I took a foray into journaling, gratitude journaling, and food journaling, and I learned some things: 1. It is much better for my life to complain to my journal than to my husband. 2. I am grateful for the sunrise, my morning coffee, and the squirrel that runs back and forth on the power lines outside my living room window compulsively. 3. When I’m living in isolation with two small children and coming to terms with the fact that the entire world passed through a wormhole into an unknown alternate universe, I eat what I want, and that’s okay.
I tried meticulously recording the irrelevant things I do. I have color-coded checklists with 15 goals a day, including things like “do something fun” and “complete a chore.” That way, when I am feeling grouchy, I can read through the list and be like: “See, my life is good. I played Candyland 6 times this month, built 3 forts, had 7 video calls, and waved at a friendly shopper while picking up groceries twice.”
My favorite thing we tried was taking our 1-year-old and 3-year-old wilderness camping in the Boundary Waters, approximately 15 years earlier than originally planned.
Yes, it took 3 hours to get our food in a tree the first time, and we had to ask ourselves questions like: “Would dirty diapers attract bears? Should we hang them in the tree… with our food!?” Yes, our canoe weighted about 75 lbs, which was not great for portaging, especially when you add in the weight of 2 uncooperative children. Yes, my son was covered in maybe 40 leeches at one point after dipping his feet in the lake. And, yes, we used a latrine seat over a pit in the open forest: no walls, no ceiling, a mosquito free-for-all, and (I imagine) an interesting satellite view.
But miraculously, our trip was bear-free, and we enjoyed the many perks of the wilderness: glorious silence interrupted only by glorious loon calls; wildlife sightings; and many relaxed days of chilling in a hammock, slow-paced paddling, and naptime on the floor of the canoe.
Conclusion
I rang in 2021 spying on a large group of my friendly neighborhood tango partners celebrating around a bonfire outside my living room window. On my refrigerator were holiday cards depicting virus-shaped Christmas ornaments and a picture of a family shoving their faces full of bananas; they described 2020 as “a dumpster fire” and “bananas.” My feelings exactly.
I keep thinking I have achieved acceptance of the wormhole: that I’ve changed myself, my life, and my expectations for my life so that I’m good here now. And I have, in fact, managed to find some new hobbies and make some good memories. But then there are days when another family has the same idea as us and shows up at the playground at 6:30 in the morning, and we have to leave abruptly amid sleep-deprived tantrums and caffeine-deprived nerves. Or the vaxholes in my life start bragging, and I’m left wondering when I will possibly be able to get my high-risk kids made artificially immune. And then the news mentions the vaccines might not work against different variants and that vaccinated people could still get others sick, and I’m forced to wonder if this will last forever.

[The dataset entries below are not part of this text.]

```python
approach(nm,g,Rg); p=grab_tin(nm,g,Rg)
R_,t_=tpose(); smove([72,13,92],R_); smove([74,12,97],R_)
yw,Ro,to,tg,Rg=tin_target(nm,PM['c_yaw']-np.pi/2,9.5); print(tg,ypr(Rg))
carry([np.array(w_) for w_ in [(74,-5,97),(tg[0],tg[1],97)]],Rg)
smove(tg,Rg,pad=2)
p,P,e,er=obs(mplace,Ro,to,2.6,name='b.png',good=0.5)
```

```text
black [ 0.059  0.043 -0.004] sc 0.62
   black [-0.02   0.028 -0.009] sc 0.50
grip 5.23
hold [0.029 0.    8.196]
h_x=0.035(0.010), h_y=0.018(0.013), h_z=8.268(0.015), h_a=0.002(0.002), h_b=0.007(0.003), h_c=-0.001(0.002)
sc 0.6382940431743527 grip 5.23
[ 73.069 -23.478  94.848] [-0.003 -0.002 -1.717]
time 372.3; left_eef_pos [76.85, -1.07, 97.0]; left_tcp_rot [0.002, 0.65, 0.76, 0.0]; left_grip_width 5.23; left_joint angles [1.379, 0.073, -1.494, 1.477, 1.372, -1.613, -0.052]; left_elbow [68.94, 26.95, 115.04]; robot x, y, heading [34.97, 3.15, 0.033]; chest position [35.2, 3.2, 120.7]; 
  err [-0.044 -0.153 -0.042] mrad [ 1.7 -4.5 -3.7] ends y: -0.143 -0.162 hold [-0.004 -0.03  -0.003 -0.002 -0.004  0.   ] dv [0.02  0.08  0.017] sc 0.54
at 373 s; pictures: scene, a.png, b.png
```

And then I laugh at myself for being so naïve as to believe that this wormhole hellhole marathon is “almost over.” (Denial? Again?!?! I thought I had finally accepted all this!)
We passed through a wormhole. There is no “over.” And if we magically pass through another wormhole, a reverse wormhole to the universe before 2020, and suddenly life goes “back to normal”? Well, I guess I’d rather just be pleasantly surprised.
But actual acceptance of the wormhole? I’m not there yet.